Actually, colleges DO NOT look for expensive activities. (In fact, kids who go on missions in far away countries when they never seem to realize there’s poverty in their hometown are NOT appreciated at all).
A job is a strong EC (especially if you keep the same for a while and can write eloquently about it, whether the tasks or the people you meet and the things you learn). Volunteering to help an animal shelter or a retirement home or at church/temple/mosque isn’t costly nor difficult to find. Making a positive impact on others is a personality feature, being aware of your gifts (be they music, chess, sports) and participating in school or city tournaments depends on your own inner drive.
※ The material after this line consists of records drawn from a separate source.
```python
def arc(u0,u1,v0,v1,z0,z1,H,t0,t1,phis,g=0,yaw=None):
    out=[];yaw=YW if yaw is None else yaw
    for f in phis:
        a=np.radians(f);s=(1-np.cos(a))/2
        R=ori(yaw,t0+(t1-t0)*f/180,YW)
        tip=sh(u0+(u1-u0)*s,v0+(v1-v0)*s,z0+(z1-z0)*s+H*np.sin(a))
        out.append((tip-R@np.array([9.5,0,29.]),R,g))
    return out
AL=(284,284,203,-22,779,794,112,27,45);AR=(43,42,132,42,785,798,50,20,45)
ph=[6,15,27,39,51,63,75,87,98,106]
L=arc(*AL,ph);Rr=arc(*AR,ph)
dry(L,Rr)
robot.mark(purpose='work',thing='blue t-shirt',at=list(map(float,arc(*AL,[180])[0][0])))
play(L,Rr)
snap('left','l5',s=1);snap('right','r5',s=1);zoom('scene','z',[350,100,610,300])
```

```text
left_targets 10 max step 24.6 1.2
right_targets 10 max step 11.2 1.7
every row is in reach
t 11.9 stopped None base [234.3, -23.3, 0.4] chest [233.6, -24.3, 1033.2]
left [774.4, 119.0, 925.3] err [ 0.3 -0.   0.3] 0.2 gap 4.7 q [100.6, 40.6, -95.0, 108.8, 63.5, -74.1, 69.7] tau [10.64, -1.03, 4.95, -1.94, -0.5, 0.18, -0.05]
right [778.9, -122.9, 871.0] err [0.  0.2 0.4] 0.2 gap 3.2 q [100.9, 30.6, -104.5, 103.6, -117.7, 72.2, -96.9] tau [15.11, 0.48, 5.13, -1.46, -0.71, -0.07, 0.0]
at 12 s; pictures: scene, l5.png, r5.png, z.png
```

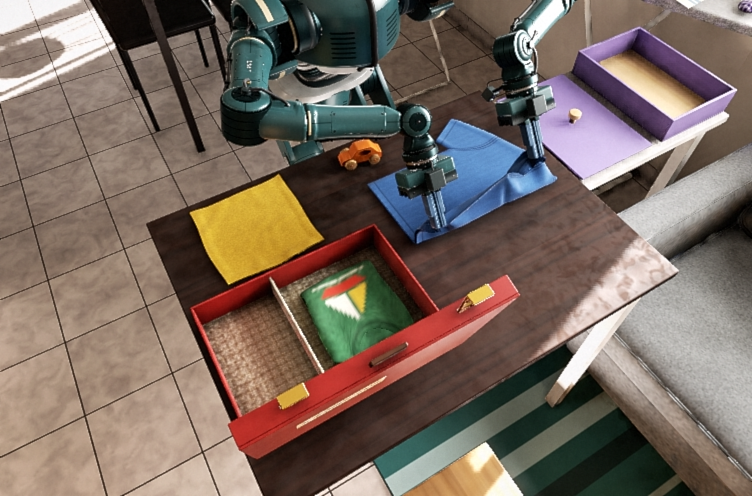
Granted you can’t play travel soccer and won’t be spending the summer in France or China, but adcoms don’t care.
The fact you want to major in biochemistry doesn’t mean you ought to do just biochem. If you get a volunteer role in a science lab (any science) you’re good on that front.
So, decide on 2 or 3 activities and do them thoroughly, starting now.
Keep an eye out for Questbridge: https://www.questbridge.org/high-school-students/national-college-match
You’ll need to start working on that application as soon as it is posted.
They’re a program that partners with the 40 most elite universities in the country. If you’re selected AND you match, you get a 4-year full ride scholarship.
You’re 100% correct that taking a billion Aps, AICE, DE classes is pointless - and even counterproductive.
You need a TOTAL of 6 classes per semester.
A MWF or TTH college class normally equals a MTWTHF HS class because there’s less contact time but way more homework and way less handholding. No one to remind you there’s a test or a paper due - you have a syllabus, you can read, you should have marked it in your semester planner when you got the syllabus. And no mini quiz if the class bombed the test - some classes have a 71 test average and the professor doesn’t feel bad, s/he feels mad the class studied so poorly.
Yes, Philosophy is seen as a strong, rigorous class. (Philosophy honors even more so). You could ask your GC whether it’ll fulfill the “Humanities/English” requirement since basically it’s reading and writing but at a whole other level compared to literature.
Colleges look at gross income. Everybody has to pay taxes.
CSS PROFILE is a very complete form where you enter each parent’s income as well as their partner/spouse + any investments, bonds, cars, etc + equity on house if you own one (or more) + if small business owners the value of your business. It’s very tricky for kids whose parents are divorced and small business owners, but very easy for kids who have single parents or married parents who rent a house/apartment and are employed by someone.
Alas, top colleges are “lottery schools”. You can’t “secure a spot”. It’s just not possible. Hopefully you WILL get in and will get into more universities to boot, but no one can predict that, unless they lie through their teeth. Any university with an acceptance rate 25% and below is “reach for everyone”.
You need to find two safeties first.
Since you like Vanderbilt, what do you like about it?